I'm reading Section 2.1 of Chapter 2 in Villani's textbook Topics in Optimal Transportation.
- Now, let us assume that $\mu$ does not give mass to small sets, and let $\varphi$ be as above. Since $\varphi$ lies in $L^{1}(d \mu)$, it is $d \mu$-almost everywhere finite: $\mu[\operatorname{Dom}(\varphi)]=1$. On the other hand, the border $\partial \operatorname{Dom}(\varphi)$ of the convex set $\operatorname{Dom}(\varphi)$ is a small set; so, $\mu[\operatorname{Int}(\operatorname{Dom}(\varphi))]=1$. Now, on $\operatorname{Int}(\operatorname{Dom}(\varphi))$, the set of nondifferentiability of $\varphi$ is a small set. On the whole, $d \mu$-almost every point of $X$ is a differentiability point for $\varphi$. So, for $d \mu$-almost all $x$, the subdifferential of $\varphi$ at the point $x$ is $\{\nabla \varphi(x)\}$. Recalling that a statement true for $d \mu$-almost all $x$ is also true for $d \pi$-almost all $(x, y)$, we obtain that $y=\nabla \varphi(x)$ for $d \pi$-almost all $(x, y)$.

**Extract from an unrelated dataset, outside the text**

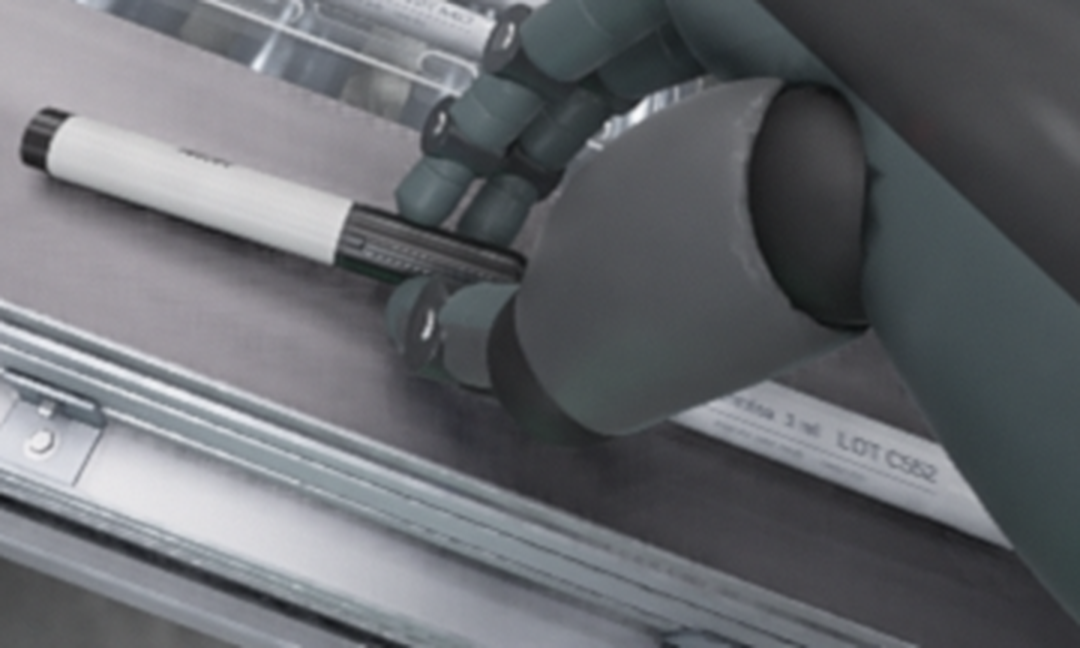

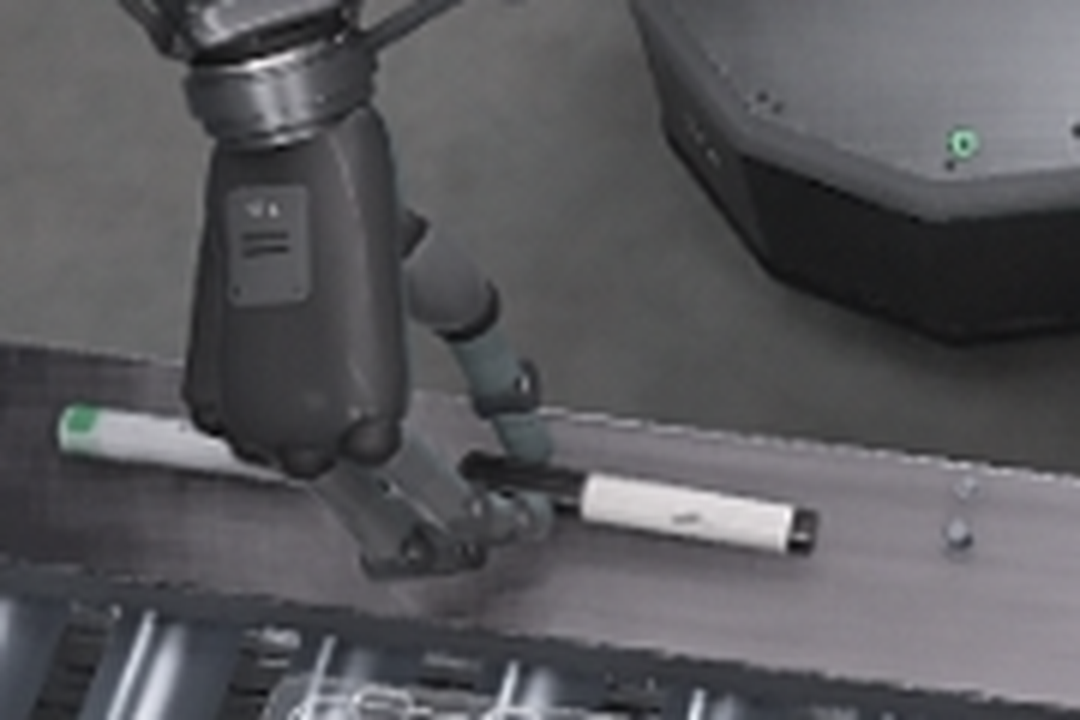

I'm trying to fill in the detail by proving below theorem, i.e.,
Let $X =\mathbb R^d$ and $\mu$ be a Borel probability measures on $X$. A subset $B$ of $X$ is a small set if its Hausdorff dimension $\dim_H (B)$ is at most $d-1$. Assume that $\mu$ does not give mass to small sets, i.e., $\mu (B) =0$ for every Borel set $B$ which is also a small set. Let $f:X \to \mathbb R \cup \{+\infty\}$ be proper convex such that $f \in L_1 (\mu)$.
Theorem: The map $f$ is differentiable $\mu$-a.e. If $N$ be a $\mu$-null subset of $X$ such that $f$ is differentiable on $N^c := X \setminus N$, then the gradient $\nabla f :N^c \to X$ of $f$ is measurable.
I'm not sure if my below attempt is fine, or it contains some logical mistakes. Could you please have a check on it?
My attempt:
Let $D_1 := \operatorname{dom} f := \{x \in X \mid f(x) < +\infty\}$ and $D_2 := \operatorname{int} D_1$. Because $f$ is proper convex, $D_1 \neq \emptyset$ is convex. Because $f \in L_1 (\mu)$, $D_1$ is Borel measurable and $\mu(D_1) = 1$. Because $D_1$ is convex, its boundary $\partial D_1$ is a small set, i.e., $\dim_H (\partial D_1) \le d-1$. Then $\mu(\partial D_1)=0$. Let $$ E := \{x \in D_2 \mid f \text{ is not differentiable at }x\}. $$
Then $E$ is Borel measurable and is a small set, i.e., $\dim_H (E) \le d-1$. So $\mu (E) = 0$. Let $F := D_2 \setminus E$. Then $$ F = \{x \in D_2 \mid f \text{ is differentiable at }x\} $$ is Borel measurable and $\mu (F) =1$. Clearly, $f$ is differentiable on $F$ and thus differentiable $\mu$-a.e.
Let $N$ be a $\mu$-null subset of $X$ such that $f$ is differentiable on $N^c := X \setminus N$. Then the gradient $\nabla f : N^c \to X$ of $f$ is well-defined. Let $$ \frac{\partial f}{ \partial x_i} : N^c \to \mathbb R \quad i = 1, \ldots,d $$ be the partial derivatives of $f$ on $N^c$. We have $\nabla f$ is Borel measurable if and only if $\frac{\partial f}{ \partial x_i}$ is measurable for all $i = 1, \ldots,d$. Let $\{e_1, \ldots, e_d\}$ be an orthonormal basis of $X$. Notice that $$ \frac{\partial f}{ \partial x_i} (x) = \lim_{n \to \infty} \frac{f(x+e_i/n)-f(x)}{1/n} = \lim_{n \to \infty} n \left [ f \left (x + \frac{e_i}{n} \right) - f (x) \right ]. $$
Because $f$ is continuous, the map $$ g_{n,i}: N^c \to \mathbb R, x \mapsto n \left [ f \left (x + \frac{e_i}{n} \right) - f (x) \right ] $$ is measurable for each $n \in \mathbb N^*$ and each $i \in \{1, \ldots, d\}$. It follows that $$ \frac{\partial f}{ \partial x_i} = \lim_n g_{n, i} $$ is measurable. This completes the proof.